What I’ve heard happening via word of mouth is this (and this is consequences of the EU worktime directive, not exclusively a UK issue):
1. Hours get cut. Same workload, same staff.
2. You get paid for these official hours. The rest you do unofficially, because there’s work to be done and noone but you to do it.
3. Yay.
Sir –
A differing opinion in the Guardian.
http://www.guardian.co.uk/commentisfree/2009/apr/13/nhs-health
Please also note that most European countries have a much lower maximum number of hours (35-40 in France) and still manage to deliver high-quality care. It will mean some changes to the system but I think it would be disingenuous to compare the US to the rapidly-changing UK only. The US is, in the developed world, at one extreme of workers’ rights and a more informative comparison can be made by considering a variety of countries.

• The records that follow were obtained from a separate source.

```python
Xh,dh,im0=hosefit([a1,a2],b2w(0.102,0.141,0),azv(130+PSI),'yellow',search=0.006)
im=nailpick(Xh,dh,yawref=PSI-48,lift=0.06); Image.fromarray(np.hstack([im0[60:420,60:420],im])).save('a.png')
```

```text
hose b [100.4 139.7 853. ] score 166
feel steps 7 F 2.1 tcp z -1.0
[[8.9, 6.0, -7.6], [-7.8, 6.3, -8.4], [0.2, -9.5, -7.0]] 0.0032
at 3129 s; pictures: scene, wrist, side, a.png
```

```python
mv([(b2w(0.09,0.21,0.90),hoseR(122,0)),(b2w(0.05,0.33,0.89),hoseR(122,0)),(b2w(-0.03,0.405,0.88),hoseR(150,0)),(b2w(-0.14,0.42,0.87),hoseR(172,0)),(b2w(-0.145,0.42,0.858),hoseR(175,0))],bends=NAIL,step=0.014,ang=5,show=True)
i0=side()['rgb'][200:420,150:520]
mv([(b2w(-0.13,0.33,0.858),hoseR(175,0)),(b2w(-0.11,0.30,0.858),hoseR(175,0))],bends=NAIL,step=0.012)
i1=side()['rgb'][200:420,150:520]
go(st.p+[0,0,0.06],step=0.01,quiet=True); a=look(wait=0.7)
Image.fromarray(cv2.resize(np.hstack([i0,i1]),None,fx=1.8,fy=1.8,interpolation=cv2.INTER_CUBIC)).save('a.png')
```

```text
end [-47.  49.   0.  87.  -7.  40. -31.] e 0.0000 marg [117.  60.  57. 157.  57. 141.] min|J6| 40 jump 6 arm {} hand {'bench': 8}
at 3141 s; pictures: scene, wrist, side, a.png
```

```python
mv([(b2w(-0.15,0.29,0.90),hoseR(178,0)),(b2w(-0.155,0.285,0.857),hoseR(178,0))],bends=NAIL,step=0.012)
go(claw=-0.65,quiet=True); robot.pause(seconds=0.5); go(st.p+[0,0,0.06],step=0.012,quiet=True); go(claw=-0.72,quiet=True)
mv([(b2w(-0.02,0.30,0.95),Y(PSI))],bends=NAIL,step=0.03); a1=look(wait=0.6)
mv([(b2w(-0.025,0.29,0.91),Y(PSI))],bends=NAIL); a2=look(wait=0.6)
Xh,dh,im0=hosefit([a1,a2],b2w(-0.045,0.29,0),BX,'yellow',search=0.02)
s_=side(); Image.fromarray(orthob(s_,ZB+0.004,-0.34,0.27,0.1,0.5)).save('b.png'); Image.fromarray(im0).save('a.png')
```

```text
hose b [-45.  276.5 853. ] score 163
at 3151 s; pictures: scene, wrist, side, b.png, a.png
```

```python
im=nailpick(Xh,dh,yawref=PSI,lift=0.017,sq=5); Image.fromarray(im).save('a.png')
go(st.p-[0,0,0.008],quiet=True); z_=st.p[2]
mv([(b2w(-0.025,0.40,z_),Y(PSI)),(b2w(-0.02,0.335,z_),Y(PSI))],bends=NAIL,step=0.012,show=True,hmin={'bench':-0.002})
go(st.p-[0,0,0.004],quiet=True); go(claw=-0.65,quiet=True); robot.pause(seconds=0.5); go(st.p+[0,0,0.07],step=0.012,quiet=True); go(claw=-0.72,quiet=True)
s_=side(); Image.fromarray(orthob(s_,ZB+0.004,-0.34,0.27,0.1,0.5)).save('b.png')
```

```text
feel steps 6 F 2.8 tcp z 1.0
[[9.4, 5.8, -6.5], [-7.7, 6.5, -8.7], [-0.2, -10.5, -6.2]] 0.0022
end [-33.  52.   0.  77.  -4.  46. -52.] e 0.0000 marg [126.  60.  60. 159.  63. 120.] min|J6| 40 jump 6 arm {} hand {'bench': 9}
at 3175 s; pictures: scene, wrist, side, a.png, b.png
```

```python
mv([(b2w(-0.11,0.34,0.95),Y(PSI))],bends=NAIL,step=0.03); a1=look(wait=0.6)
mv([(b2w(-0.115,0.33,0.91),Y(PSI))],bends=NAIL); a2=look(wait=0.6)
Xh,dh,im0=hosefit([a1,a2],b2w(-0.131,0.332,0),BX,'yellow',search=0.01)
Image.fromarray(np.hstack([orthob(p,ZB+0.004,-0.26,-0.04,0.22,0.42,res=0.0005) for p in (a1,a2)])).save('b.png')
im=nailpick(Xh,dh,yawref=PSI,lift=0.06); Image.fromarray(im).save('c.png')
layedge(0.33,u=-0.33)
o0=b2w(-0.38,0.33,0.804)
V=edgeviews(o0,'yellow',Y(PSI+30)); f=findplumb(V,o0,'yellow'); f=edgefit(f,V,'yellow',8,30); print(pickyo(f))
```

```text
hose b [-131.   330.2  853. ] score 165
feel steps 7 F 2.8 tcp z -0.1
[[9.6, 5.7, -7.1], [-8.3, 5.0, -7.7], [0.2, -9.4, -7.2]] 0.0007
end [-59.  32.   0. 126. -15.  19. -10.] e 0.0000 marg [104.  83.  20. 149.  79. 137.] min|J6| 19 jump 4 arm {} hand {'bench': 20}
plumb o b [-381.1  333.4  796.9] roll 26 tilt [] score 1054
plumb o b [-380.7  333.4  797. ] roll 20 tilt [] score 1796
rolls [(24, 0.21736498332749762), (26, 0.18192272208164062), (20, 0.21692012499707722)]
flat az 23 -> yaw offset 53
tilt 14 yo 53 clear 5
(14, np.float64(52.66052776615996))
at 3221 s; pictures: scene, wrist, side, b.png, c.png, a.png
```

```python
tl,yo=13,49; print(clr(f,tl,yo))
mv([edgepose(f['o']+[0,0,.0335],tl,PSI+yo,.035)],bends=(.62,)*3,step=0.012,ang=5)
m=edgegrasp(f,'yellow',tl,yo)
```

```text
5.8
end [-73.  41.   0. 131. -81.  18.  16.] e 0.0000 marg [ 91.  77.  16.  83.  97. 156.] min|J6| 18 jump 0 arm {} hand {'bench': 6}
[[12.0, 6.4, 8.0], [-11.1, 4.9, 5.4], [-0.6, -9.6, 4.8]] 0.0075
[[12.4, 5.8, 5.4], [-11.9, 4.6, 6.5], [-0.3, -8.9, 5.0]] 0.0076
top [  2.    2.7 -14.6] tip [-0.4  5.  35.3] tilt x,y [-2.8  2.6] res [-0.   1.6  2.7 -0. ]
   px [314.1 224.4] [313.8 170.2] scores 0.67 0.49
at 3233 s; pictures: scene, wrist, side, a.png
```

The UK is one of few EU countries to be upset by this measure. Even then, many junior doctors are happy that the days of 100h on-call are over.
Best wishes,
Nicholas Swetenham
Just one more regulation filled with the best of intentions but ultimately nonsense. NO ONE SHOULD BE TELLING YOU HOW TO WORK OR HOW MANY HOURS YOU CAN WORK! Or, more precisely, the no one in government should have such power. This is clearly an individual decision with all the unique issues that every person (or doctor) must balance. Employers may make demands of their employees – that employee is ‘free’ to accept the conditions or quit.
People who defend this sort of regulation simply have no clue about the benefits of freedom, and so dully, inevitably, without thinking they slowly destroy the freedom that is the only thing capable of creating good, personal, CARING health care. It is very sad when there are so few voices to defend freedom and so many drones pushing to slowly eliminate it.